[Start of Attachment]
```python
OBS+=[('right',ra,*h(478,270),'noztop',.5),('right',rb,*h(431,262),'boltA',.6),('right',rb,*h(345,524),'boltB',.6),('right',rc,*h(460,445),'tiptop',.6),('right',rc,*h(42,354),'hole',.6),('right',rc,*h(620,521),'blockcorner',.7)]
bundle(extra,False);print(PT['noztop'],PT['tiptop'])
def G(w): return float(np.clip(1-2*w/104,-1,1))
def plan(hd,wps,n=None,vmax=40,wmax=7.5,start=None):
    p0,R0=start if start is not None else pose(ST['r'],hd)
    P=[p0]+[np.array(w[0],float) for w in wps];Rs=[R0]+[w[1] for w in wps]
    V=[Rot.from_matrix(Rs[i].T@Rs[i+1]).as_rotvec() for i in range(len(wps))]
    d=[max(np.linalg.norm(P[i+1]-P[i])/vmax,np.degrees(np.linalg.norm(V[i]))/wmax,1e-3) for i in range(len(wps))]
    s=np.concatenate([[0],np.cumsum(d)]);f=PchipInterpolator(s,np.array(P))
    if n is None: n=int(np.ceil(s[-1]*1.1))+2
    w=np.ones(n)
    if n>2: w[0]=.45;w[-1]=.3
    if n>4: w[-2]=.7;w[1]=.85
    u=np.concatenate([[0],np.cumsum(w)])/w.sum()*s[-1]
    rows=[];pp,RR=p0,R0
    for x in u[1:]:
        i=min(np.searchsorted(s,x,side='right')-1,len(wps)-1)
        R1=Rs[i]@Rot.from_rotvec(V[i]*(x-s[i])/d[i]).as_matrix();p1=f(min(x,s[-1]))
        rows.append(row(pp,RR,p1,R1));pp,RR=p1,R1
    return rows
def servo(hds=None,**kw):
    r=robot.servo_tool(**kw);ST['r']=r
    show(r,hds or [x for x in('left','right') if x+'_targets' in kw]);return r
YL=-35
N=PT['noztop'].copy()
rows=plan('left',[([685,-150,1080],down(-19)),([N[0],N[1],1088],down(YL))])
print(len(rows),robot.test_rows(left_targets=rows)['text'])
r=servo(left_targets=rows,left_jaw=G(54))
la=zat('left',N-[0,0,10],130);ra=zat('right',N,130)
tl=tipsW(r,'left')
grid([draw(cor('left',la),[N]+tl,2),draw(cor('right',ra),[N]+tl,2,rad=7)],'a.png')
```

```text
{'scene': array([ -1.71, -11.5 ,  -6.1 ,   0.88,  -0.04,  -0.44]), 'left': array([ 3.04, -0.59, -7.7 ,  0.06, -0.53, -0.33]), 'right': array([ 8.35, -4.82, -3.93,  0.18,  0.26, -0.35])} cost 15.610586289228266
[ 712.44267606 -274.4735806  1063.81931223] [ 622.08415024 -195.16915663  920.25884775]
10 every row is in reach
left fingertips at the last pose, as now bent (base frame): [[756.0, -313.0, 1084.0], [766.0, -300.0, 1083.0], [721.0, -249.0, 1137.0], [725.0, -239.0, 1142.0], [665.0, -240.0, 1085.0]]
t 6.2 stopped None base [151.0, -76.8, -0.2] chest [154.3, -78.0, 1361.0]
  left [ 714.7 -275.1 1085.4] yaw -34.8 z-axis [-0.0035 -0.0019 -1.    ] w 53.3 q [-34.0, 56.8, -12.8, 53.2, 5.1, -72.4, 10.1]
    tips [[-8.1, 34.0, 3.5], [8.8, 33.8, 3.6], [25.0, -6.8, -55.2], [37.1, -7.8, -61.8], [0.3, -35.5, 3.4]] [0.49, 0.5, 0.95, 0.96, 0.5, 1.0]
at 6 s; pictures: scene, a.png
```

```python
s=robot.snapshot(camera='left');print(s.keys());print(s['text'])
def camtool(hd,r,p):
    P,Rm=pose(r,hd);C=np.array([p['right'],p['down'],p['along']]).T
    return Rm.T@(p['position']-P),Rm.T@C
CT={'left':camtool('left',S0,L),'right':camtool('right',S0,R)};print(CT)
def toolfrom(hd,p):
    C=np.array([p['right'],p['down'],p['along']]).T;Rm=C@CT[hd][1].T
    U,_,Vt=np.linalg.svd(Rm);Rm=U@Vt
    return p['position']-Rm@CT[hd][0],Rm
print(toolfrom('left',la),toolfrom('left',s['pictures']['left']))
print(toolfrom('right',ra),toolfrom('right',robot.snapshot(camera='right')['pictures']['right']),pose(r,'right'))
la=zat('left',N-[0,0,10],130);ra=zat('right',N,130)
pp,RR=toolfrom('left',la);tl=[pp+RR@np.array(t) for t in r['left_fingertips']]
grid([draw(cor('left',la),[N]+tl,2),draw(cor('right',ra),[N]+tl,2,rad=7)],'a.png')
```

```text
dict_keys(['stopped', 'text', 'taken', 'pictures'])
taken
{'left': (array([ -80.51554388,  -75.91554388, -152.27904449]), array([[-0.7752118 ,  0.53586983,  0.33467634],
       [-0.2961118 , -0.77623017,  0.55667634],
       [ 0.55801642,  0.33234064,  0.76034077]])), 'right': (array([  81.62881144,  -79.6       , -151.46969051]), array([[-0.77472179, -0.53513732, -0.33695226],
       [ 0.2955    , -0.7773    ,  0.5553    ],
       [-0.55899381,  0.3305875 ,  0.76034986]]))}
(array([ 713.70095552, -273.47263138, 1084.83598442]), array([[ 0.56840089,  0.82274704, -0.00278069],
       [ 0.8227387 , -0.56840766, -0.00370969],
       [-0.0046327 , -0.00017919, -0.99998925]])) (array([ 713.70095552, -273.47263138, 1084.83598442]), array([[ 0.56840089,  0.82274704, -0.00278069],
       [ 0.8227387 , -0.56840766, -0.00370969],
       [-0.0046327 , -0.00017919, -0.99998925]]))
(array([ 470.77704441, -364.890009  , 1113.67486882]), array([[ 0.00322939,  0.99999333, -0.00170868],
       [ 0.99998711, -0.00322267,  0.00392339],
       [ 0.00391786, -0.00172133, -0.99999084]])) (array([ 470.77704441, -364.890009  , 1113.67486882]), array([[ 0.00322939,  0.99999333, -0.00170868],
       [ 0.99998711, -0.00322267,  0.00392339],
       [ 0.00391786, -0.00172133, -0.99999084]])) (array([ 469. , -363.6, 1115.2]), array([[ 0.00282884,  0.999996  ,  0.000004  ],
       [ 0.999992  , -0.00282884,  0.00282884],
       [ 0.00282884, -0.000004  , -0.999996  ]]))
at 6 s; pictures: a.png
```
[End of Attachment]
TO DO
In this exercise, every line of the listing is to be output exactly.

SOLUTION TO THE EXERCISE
```python
OBS+=[('right',ra,*h(478,270),'noztop',.5),('right',rb,*h(431,262),'boltA',.6),('right',rb,*h(345,524),'boltB',.6),('right',rc,*h(460,445),'tiptop',.6),('right',rc,*h(42,354),'hole',.6),('right',rc,*h(620,521),'blockcorner',.7)]
bundle(extra,False);print(PT['noztop'],PT['tiptop'])
def G(w): return float(np.clip(1-2*w/104,-1,1))
def plan(hd,wps,n=None,vmax=40,wmax=7.5,start=None):
    p0,R0=start if start is not None else pose(ST['r'],hd)
    P=[p0]+[np.array(w[0],float) for w in wps];Rs=[R0]+[w[1] for w in wps]
    V=[Rot.from_matrix(Rs[i].T@Rs[i+1]).as_rotvec() for i in range(len(wps))]
    d=[max(np.linalg.norm(P[i+1]-P[i])/vmax,np.degrees(np.linalg.norm(V[i]))/wmax,1e-3) for i in range(len(wps))]
    s=np.concatenate([[0],np.cumsum(d)]);f=PchipInterpolator(s,np.array(P))
    if n is None: n=int(np.ceil(s[-1]*1.1))+2
    w=np.ones(n)
    if n>2: w[0]=.45;w[-1]=.3
    if n>4: w[-2]=.7;w[1]=.85
    u=np.concatenate([[0],np.cumsum(w)])/w.sum()*s[-1]
    rows=[];pp,RR=p0,R0
    for x in u[1:]:
        i=min(np.searchsorted(s,x,side='right')-1,len(wps)-1)
        R1=Rs[i]@Rot.from_rotvec(V[i]*(x-s[i])/d[i]).as_matrix();p1=f(min(x,s[-1]))
        rows.append(row(pp,RR,p1,R1));pp,RR=p1,R1
    return rows
def servo(hds=None,**kw):
    r=robot.servo_tool(**kw);ST['r']=r
    show(r,hds or [x for x in('left','right') if x+'_targets' in kw]);return r
YL=-35
N=PT['noztop'].copy()
rows=plan('left',[([685,-150,1080],down(-19)),([N[0],N[1],1088],down(YL))])
print(len(rows),robot.test_rows(left_targets=rows)['text'])
r=servo(left_targets=rows,left_jaw=G(54))
la=zat('left',N-[0,0,10],130);ra=zat('right',N,130)
tl=tipsW(r,'left')
grid([draw(cor('left',la),[N]+tl,2),draw(cor('right',ra),[N]+tl,2,rad=7)],'a.png')
```

```text
{'scene': array([ -1.71, -11.5 ,  -6.1 ,   0.88,  -0.04,  -0.44]), 'left': array([ 3.04, -0.59, -7.7 ,  0.06, -0.53, -0.33]), 'right': array([ 8.35, -4.82, -3.93,  0.18,  0.26, -0.35])} cost 15.610586289228266
[ 712.44267606 -274.4735806  1063.81931223] [ 622.08415024 -195.16915663  920.25884775]
10 every row is in reach
left fingertips at the last pose, as now bent (base frame): [[756.0, -313.0, 1084.0], [766.0, -300.0, 1083.0], [721.0, -249.0, 1137.0], [725.0, -239.0, 1142.0], [665.0, -240.0, 1085.0]]
t 6.2 stopped None base [151.0, -76.8, -0.2] chest [154.3, -78.0, 1361.0]
  left [ 714.7 -275.1 1085.4] yaw -34.8 z-axis [-0.0035 -0.0019 -1.    ] w 53.3 q [-34.0, 56.8, -12.8, 53.2, 5.1, -72.4, 10.1]
    tips [[-8.1, 34.0, 3.5], [8.8, 33.8, 3.6], [25.0, -6.8, -55.2], [37.1, -7.8, -61.8], [0.3, -35.5, 3.4]] [0.49, 0.5, 0.95, 0.96, 0.5, 1.0]
at 6 s; pictures: scene, a.png
```

```python
s=robot.snapshot(camera='left');print(s.keys());print(s['text'])
def camtool(hd,r,p):
    P,Rm=pose(r,hd);C=np.array([p['right'],p['down'],p['along']]).T
    return Rm.T@(p['position']-P),Rm.T@C
CT={'left':camtool('left',S0,L),'right':camtool('right',S0,R)};print(CT)
def toolfrom(hd,p):
    C=np.array([p['right'],p['down'],p['along']]).T;Rm=C@CT[hd][1].T
    U,_,Vt=np.linalg.svd(Rm);Rm=U@Vt
    return p['position']-Rm@CT[hd][0],Rm
print(toolfrom('left',la),toolfrom('left',s['pictures']['left']))
print(toolfrom('right',ra),toolfrom('right',robot.snapshot(camera='right')['pictures']['right']),pose(r,'right'))
la=zat('left',N-[0,0,10],130);ra=zat('right',N,130)
pp,RR=toolfrom('left',la);tl=[pp+RR@np.array(t) for t in r['left_fingertips']]
grid([draw(cor('left',la),[N]+tl,2),draw(cor('right',ra),[N]+tl,2,rad=7)],'a.png')
```

```text
dict_keys(['stopped', 'text', 'taken', 'pictures'])
taken
{'left': (array([ -80.51554388,  -75.91554388, -152.27904449]), array([[-0.7752118 ,  0.53586983,  0.33467634],
       [-0.2961118 , -0.77623017,  0.55667634],
       [ 0.55801642,  0.33234064,  0.76034077]])), 'right': (array([  81.62881144,  -79.6       , -151.46969051]), array([[-0.77472179, -0.53513732, -0.33695226],
       [ 0.2955    , -0.7773    ,  0.5553    ],
       [-0.55899381,  0.3305875 ,  0.76034986]]))}
(array([ 713.70095552, -273.47263138, 1084.83598442]), array([[ 0.56840089,  0.82274704, -0.00278069],
       [ 0.8227387 , -0.56840766, -0.00370969],
       [-0.0046327 , -0.00017919, -0.99998925]])) (array([ 713.70095552, -273.47263138, 1084.83598442]), array([[ 0.56840089,  0.82274704, -0.00278069],
       [ 0.8227387 , -0.56840766, -0.00370969],
       [-0.0046327 , -0.00017919, -0.99998925]]))
(array([ 470.77704441, -364.890009  , 1113.67486882]), array([[ 0.00322939,  0.99999333, -0.00170868],
       [ 0.99998711, -0.00322267,  0.00392339],
       [ 0.00391786, -0.00172133, -0.99999084]])) (array([ 470.77704441, -364.890009  , 1113.67486882]), array([[ 0.00322939,  0.99999333, -0.00170868],
       [ 0.99998711, -0.00322267,  0.00392339],
       [ 0.00391786, -0.00172133, -0.99999084]])) (array([ 469. , -363.6, 1115.2]), array([[ 0.00282884,  0.999996  ,  0.000004  ],
       [ 0.999992  , -0.00282884,  0.00282884],
       [ 0.00282884, -0.000004  , -0.999996  ]]))
at 6 s; pictures: a.png
```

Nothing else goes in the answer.